Here in the world of humans, things are moving along about the same. After being stuck in the IRS ‘Get My Payment’ hole we received stimulus checks this morning. Toilet paper is not as scarce as it used to be, but now we’re dealing with meat shortages at the store. I’m not sure how much of that is a lack of supply and how much of it is due to panic buying, but our store is limiting people to two meat items per visit.
According to Worldometer the USA hit 74,000 deaths today. I hope anyone reading this is doing OK—there are still millions of people in a much worse place than us right now, and they’re the ones who need the focus and help. Stay safe!
05/21/2020
I expected the epidemic to still be ongoing by now, but I’d hoped we’d have greater clarity. Instead things are messier and less settled than ever. People wear masks or not mainly based on their political ideology. We’re faced with a lose-lose choice and a loud minority on both sides insist they can win without compromise. And in all the uncertainty we are losing oversight, losing transparency, and losing lives for the benefit of a sheltered few. I guess it’s all very predictable, but it doesn’t bode well for future, larger challenges ahead.
We’re up to 96,000 confirmed deaths in the USA. About 39 million people have managed to file for unemployment in the last nine weeks. Enhanced unemployment is likely to end in July, along with other protections like rent and mortgage forbearance. Two dams burst in Michigan forcing thousands to evacuate. Meat prices are around double what they were a month ago. We’re projected to have a nasty fire season here on the West Coast. And because we live in some weird carnival world, the markets are still recovering.
I have tried not to get too doomy with this journal, but I wonder if the high point of comfort and security in my life has already passed. I thought it would happen a few decades from now through a turning point in climate change, but does the USA have the vision and compassion needed to bounce back from this? And what would “bouncing back” even look like for the majority of people?

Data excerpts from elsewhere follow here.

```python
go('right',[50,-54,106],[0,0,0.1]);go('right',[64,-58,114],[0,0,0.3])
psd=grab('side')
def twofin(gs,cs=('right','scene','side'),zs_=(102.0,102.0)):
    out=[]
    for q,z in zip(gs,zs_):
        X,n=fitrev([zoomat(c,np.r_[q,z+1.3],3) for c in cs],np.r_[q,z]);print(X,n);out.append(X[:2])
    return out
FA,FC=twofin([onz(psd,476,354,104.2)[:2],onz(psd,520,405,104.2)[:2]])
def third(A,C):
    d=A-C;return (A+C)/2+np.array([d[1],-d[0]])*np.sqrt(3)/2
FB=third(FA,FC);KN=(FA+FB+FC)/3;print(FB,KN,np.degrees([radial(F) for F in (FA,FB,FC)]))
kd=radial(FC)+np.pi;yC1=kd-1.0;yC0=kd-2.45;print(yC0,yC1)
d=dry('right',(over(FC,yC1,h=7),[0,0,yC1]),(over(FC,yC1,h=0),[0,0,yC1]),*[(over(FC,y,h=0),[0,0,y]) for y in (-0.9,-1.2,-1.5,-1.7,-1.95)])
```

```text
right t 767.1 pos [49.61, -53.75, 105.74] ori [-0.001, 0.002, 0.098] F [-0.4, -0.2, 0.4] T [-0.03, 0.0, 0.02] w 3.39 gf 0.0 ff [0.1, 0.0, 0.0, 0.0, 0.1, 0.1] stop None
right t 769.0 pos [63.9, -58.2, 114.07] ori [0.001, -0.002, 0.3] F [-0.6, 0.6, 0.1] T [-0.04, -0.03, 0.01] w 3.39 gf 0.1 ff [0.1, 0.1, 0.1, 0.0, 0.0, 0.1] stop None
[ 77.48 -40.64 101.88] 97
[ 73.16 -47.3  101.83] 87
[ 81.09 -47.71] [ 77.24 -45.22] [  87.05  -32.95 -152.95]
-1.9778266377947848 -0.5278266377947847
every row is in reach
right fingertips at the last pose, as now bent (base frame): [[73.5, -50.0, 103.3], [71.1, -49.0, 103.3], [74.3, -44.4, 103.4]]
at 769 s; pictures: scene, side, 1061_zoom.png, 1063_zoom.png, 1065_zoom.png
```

In brighter news, our robin family hatched out two babies not long after I last posted.
06/08/2020
Haven’t posted here in a while due to the ongoing protests. I’m feeling my privilege more than usual lately from the safety of my rural home. But I’ve also been to Seattle and seen the line of police and National Guard for myself. The protesters are peaceful—even when tempers run high. People are helping each other, supporting each other, and listening to each other. They do not deserve to be gassed, shot with rubber bullets, or hit with batons and flash-bangs. Whole blocks of Seattle have been gassed to disperse peaceful protests, including last night, after promises tear gas would no longer be used. This is not a proportionate reaction.
Covid has pretty much dropped out of the public conversation for the moment. The next few weeks will tell us a lot about how reopening goes.